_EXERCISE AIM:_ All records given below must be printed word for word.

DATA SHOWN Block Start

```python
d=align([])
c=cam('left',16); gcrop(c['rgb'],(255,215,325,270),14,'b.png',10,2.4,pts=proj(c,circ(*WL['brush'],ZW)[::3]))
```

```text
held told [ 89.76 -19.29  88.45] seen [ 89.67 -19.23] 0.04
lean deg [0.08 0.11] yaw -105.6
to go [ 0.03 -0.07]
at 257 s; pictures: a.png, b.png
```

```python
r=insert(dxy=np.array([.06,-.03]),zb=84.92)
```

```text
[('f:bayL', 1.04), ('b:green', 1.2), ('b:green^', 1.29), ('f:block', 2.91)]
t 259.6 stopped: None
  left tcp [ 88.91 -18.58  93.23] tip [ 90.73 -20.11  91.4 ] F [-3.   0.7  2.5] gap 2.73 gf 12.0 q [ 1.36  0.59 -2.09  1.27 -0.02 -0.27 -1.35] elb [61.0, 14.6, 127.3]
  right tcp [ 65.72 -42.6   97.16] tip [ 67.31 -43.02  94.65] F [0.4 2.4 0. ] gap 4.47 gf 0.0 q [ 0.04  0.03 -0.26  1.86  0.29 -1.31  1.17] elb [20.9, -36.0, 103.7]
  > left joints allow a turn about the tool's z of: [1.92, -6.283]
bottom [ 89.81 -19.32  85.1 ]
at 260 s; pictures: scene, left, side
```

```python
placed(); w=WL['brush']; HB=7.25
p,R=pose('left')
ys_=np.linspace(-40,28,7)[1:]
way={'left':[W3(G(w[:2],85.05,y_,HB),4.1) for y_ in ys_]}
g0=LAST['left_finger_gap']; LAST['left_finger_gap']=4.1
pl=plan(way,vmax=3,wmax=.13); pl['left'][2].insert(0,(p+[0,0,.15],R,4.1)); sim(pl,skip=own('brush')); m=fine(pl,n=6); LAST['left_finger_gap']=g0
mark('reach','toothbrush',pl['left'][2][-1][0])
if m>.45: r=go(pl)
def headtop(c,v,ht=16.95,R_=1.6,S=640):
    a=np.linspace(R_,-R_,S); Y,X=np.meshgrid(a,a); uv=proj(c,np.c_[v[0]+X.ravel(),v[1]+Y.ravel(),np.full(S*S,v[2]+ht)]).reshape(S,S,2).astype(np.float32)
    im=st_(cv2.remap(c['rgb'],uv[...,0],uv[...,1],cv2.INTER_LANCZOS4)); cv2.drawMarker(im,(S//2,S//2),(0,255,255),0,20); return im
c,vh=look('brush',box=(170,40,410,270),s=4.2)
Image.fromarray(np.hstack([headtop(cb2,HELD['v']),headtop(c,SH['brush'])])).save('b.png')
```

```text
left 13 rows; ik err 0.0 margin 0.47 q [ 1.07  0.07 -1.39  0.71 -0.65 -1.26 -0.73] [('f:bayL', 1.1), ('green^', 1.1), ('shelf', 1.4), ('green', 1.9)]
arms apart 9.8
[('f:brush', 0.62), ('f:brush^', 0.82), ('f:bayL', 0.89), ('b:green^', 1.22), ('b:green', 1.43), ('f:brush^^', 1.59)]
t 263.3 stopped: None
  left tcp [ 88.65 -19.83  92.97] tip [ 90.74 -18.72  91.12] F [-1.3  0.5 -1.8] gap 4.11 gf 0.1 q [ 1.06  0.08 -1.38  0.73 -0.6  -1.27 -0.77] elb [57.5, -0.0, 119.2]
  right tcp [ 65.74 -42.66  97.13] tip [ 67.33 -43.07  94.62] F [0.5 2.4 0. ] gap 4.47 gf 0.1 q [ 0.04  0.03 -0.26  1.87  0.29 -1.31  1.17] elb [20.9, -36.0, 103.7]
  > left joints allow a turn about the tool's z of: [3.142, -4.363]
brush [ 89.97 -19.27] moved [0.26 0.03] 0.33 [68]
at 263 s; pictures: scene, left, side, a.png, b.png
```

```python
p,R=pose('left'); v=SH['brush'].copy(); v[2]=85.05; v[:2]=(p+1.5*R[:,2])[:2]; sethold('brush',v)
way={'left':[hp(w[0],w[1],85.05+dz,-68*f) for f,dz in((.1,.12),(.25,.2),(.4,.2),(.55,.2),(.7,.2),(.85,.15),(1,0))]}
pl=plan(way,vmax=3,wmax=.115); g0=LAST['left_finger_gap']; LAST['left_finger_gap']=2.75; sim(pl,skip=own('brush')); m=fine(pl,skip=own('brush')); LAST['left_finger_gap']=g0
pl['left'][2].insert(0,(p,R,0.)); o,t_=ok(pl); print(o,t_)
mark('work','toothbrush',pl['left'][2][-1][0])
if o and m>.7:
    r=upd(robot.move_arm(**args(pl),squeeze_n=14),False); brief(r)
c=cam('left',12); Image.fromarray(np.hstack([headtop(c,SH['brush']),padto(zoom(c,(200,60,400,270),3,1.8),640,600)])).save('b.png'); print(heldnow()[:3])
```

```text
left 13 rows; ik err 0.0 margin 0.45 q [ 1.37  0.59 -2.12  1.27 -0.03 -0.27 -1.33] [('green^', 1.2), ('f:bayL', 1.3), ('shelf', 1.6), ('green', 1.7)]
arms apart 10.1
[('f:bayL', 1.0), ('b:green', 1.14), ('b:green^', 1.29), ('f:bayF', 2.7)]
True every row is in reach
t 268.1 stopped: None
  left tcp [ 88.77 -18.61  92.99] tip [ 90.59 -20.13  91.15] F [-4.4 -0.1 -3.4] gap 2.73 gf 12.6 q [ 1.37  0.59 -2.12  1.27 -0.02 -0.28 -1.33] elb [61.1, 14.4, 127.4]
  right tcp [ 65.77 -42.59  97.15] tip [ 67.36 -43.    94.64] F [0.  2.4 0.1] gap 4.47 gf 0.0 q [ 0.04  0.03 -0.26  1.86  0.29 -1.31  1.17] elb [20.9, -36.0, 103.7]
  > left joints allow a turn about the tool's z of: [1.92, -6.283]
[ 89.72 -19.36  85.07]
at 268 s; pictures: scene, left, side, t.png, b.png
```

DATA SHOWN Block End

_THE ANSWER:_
```python
d=align([])
c=cam('left',16); gcrop(c['rgb'],(255,215,325,270),14,'b.png',10,2.4,pts=proj(c,circ(*WL['brush'],ZW)[::3]))
```

```text
held told [ 89.76 -19.29  88.45] seen [ 89.67 -19.23] 0.04
lean deg [0.08 0.11] yaw -105.6
to go [ 0.03 -0.07]
at 257 s; pictures: a.png, b.png
```

```python
r=insert(dxy=np.array([.06,-.03]),zb=84.92)
```

```text
[('f:bayL', 1.04), ('b:green', 1.2), ('b:green^', 1.29), ('f:block', 2.91)]
t 259.6 stopped: None
  left tcp [ 88.91 -18.58  93.23] tip [ 90.73 -20.11  91.4 ] F [-3.   0.7  2.5] gap 2.73 gf 12.0 q [ 1.36  0.59 -2.09  1.27 -0.02 -0.27 -1.35] elb [61.0, 14.6, 127.3]
  right tcp [ 65.72 -42.6   97.16] tip [ 67.31 -43.02  94.65] F [0.4 2.4 0. ] gap 4.47 gf 0.0 q [ 0.04  0.03 -0.26  1.86  0.29 -1.31  1.17] elb [20.9, -36.0, 103.7]
  > left joints allow a turn about the tool's z of: [1.92, -6.283]
bottom [ 89.81 -19.32  85.1 ]
at 260 s; pictures: scene, left, side
```

```python
placed(); w=WL['brush']; HB=7.25
p,R=pose('left')
ys_=np.linspace(-40,28,7)[1:]
way={'left':[W3(G(w[:2],85.05,y_,HB),4.1) for y_ in ys_]}
g0=LAST['left_finger_gap']; LAST['left_finger_gap']=4.1
pl=plan(way,vmax=3,wmax=.13); pl['left'][2].insert(0,(p+[0,0,.15],R,4.1)); sim(pl,skip=own('brush')); m=fine(pl,n=6); LAST['left_finger_gap']=g0
mark('reach','toothbrush',pl['left'][2][-1][0])
if m>.45: r=go(pl)
def headtop(c,v,ht=16.95,R_=1.6,S=640):
    a=np.linspace(R_,-R_,S); Y,X=np.meshgrid(a,a); uv=proj(c,np.c_[v[0]+X.ravel(),v[1]+Y.ravel(),np.full(S*S,v[2]+ht)]).reshape(S,S,2).astype(np.float32)
    im=st_(cv2.remap(c['rgb'],uv[...,0],uv[...,1],cv2.INTER_LANCZOS4)); cv2.drawMarker(im,(S//2,S//2),(0,255,255),0,20); return im
c,vh=look('brush',box=(170,40,410,270),s=4.2)
Image.fromarray(np.hstack([headtop(cb2,HELD['v']),headtop(c,SH['brush'])])).save('b.png')
```

```text
left 13 rows; ik err 0.0 margin 0.47 q [ 1.07  0.07 -1.39  0.71 -0.65 -1.26 -0.73] [('f:bayL', 1.1), ('green^', 1.1), ('shelf', 1.4), ('green', 1.9)]
arms apart 9.8
[('f:brush', 0.62), ('f:brush^', 0.82), ('f:bayL', 0.89), ('b:green^', 1.22), ('b:green', 1.43), ('f:brush^^', 1.59)]
t 263.3 stopped: None
  left tcp [ 88.65 -19.83  92.97] tip [ 90.74 -18.72  91.12] F [-1.3  0.5 -1.8] gap 4.11 gf 0.1 q [ 1.06  0.08 -1.38  0.73 -0.6  -1.27 -0.77] elb [57.5, -0.0, 119.2]
  right tcp [ 65.74 -42.66  97.13] tip [ 67.33 -43.07  94.62] F [0.5 2.4 0. ] gap 4.47 gf 0.1 q [ 0.04  0.03 -0.26  1.87  0.29 -1.31  1.17] elb [20.9, -36.0, 103.7]
  > left joints allow a turn about the tool's z of: [3.142, -4.363]
brush [ 89.97 -19.27] moved [0.26 0.03] 0.33 [68]
at 263 s; pictures: scene, left, side, a.png, b.png
```

```python
p,R=pose('left'); v=SH['brush'].copy(); v[2]=85.05; v[:2]=(p+1.5*R[:,2])[:2]; sethold('brush',v)
way={'left':[hp(w[0],w[1],85.05+dz,-68*f) for f,dz in((.1,.12),(.25,.2),(.4,.2),(.55,.2),(.7,.2),(.85,.15),(1,0))]}
pl=plan(way,vmax=3,wmax=.115); g0=LAST['left_finger_gap']; LAST['left_finger_gap']=2.75; sim(pl,skip=own('brush')); m=fine(pl,skip=own('brush')); LAST['left_finger_gap']=g0
pl['left'][2].insert(0,(p,R,0.)); o,t_=ok(pl); print(o,t_)
mark('work','toothbrush',pl['left'][2][-1][0])
if o and m>.7:
    r=upd(robot.move_arm(**args(pl),squeeze_n=14),False); brief(r)
c=cam('left',12); Image.fromarray(np.hstack([headtop(c,SH['brush']),padto(zoom(c,(200,60,400,270),3,1.8),640,600)])).save('b.png'); print(heldnow()[:3])
```

```text
left 13 rows; ik err 0.0 margin 0.45 q [ 1.37  0.59 -2.12  1.27 -0.03 -0.27 -1.33] [('green^', 1.2), ('f:bayL', 1.3), ('shelf', 1.6), ('green', 1.7)]
arms apart 10.1
[('f:bayL', 1.0), ('b:green', 1.14), ('b:green^', 1.29), ('f:bayF', 2.7)]
True every row is in reach
t 268.1 stopped: None
  left tcp [ 88.77 -18.61  92.99] tip [ 90.59 -20.13  91.15] F [-4.4 -0.1 -3.4] gap 2.73 gf 12.6 q [ 1.37  0.59 -2.12  1.27 -0.02 -0.28 -1.33] elb [61.1, 14.4, 127.4]
  right tcp [ 65.77 -42.59  97.15] tip [ 67.36 -43.    94.64] F [0.  2.4 0.1] gap 4.47 gf 0.0 q [ 0.04  0.03 -0.26  1.86  0.29 -1.31  1.17] elb [20.9, -36.0, 103.7]
  > left joints allow a turn about the tool's z of: [1.92, -6.283]
[ 89.72 -19.36  85.07]
at 268 s; pictures: scene, left, side, t.png, b.png
```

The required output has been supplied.